Agalloch – The Mantle

I am not sure these kinds of bands exist anymore, but at one point there were a few bands that felt like, and represented, a sort of seismic shift of the metal equilibrium. Agalloch was one of those bands. And The Mantle was arguably Agalloch in its most earth-shaking form.

What struck me first — and anyone, really, who grew up in Portland — was the picture of the Thompson Elk sculpture on the cover. I had never really given it much thought, passing by it often enough on my way to school. Framed in that way, though, that familiar elk seemed oddly mysterious. Ominous, even. I think, over the years, that picture has stuck. The Mantle is the elk album.

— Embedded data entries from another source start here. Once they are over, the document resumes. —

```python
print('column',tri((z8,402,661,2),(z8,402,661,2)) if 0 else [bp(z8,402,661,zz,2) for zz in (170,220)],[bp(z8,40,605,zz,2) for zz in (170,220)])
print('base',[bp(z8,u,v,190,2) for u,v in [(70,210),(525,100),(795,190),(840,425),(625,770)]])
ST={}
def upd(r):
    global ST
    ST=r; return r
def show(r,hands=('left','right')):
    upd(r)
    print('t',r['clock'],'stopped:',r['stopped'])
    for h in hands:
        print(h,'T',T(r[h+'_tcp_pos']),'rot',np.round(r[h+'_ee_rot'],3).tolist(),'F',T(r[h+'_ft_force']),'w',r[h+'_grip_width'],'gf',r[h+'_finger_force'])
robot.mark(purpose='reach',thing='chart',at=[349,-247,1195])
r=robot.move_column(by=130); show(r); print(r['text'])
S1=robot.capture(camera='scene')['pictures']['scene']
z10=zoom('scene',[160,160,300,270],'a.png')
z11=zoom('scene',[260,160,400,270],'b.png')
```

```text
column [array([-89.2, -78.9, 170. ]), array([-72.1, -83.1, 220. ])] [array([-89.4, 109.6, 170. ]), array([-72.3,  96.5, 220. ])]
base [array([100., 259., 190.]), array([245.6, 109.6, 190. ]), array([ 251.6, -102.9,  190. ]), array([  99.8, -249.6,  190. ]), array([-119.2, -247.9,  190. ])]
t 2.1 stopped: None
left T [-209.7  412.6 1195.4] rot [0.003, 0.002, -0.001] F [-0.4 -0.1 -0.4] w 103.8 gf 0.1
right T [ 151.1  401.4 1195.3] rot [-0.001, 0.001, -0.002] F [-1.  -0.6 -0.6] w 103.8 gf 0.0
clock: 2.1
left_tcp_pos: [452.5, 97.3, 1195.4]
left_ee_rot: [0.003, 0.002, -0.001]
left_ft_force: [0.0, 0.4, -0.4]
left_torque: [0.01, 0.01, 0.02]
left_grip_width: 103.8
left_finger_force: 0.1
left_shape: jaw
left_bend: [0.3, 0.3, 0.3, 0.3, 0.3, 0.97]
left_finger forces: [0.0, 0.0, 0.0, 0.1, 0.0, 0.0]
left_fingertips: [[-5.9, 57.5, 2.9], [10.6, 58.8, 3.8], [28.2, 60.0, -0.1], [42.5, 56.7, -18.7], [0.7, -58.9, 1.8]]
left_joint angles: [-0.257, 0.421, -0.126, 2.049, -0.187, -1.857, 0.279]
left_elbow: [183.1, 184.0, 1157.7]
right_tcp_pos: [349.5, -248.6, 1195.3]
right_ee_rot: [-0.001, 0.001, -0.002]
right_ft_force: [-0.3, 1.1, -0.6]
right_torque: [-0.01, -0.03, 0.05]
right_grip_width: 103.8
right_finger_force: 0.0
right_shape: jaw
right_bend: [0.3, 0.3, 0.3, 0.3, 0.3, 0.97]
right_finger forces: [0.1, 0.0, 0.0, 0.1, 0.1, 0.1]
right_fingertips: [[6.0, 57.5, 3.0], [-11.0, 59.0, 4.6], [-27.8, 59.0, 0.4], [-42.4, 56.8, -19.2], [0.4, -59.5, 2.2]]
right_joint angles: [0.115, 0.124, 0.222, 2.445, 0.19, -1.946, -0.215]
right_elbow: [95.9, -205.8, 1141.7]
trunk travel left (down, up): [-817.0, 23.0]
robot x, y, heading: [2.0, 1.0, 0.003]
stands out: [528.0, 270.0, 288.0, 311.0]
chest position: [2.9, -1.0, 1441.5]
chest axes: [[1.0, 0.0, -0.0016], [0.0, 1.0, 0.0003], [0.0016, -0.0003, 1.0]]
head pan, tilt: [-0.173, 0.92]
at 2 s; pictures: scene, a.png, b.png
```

Of course, The Mantle is also more than the “elk album.” It is Agalloch’s magnum opus. “A Celebration for the Death of Man,” if you will. It is morbid. Pensive. Reflective. And it’s genuinely beautiful. One of my all-time favorites. [CHRIS C]

Trouble – Psalm 9

Warrior – Fighting For The Earth

Truth And Janey – No Rest For The Wicked

Morbid Saint – Spectrum Of Death

Review

Dream Death – Journey Into Mystery

Dream Death’s Journey into Mystery doesn’t fit squarely into any particular genre box, but that’s probably because many of the boxes hadn’t been made yet when this album was released in 1987. Certainly, Journey into Mystery owes a lot to early Celtic Frost; it sits similarly at the convergence of several genres. Elements of thrash, death, and doom combined with horror themes create an album that is brooding, atmospheric and barbarically punishing. Did Dream Death create doom/death? Not exactly, but they undoubtedly sowed fertile seeds for the genre’s germination. [JEREMY MORSE]

Municipal Waste – Hazardous Mutation

Overkill – Feel The Fire

A Devil’s Dozen: Overkill

Queensrÿche – Operation: Mindcrime

Rune – The End Of Nothing

Origin: Dayton, Ohio

Why it belongs: While not a roaring commercial success even by the meager standards of underground death metal, The End of Nothing played a crucial role in solidifying Harmony, Pennsylvania’s Willowtip Records as a leading exporter of “forward thinking metal.” The impulse toward technical innovation has driven death metal forward at every stage of its evolution, but what Rune provides here instead is a probing of new emotional expanses. Yes, you hear the rage of Ripping Corpse in some of the riffs, but what sticks with you is the sadness.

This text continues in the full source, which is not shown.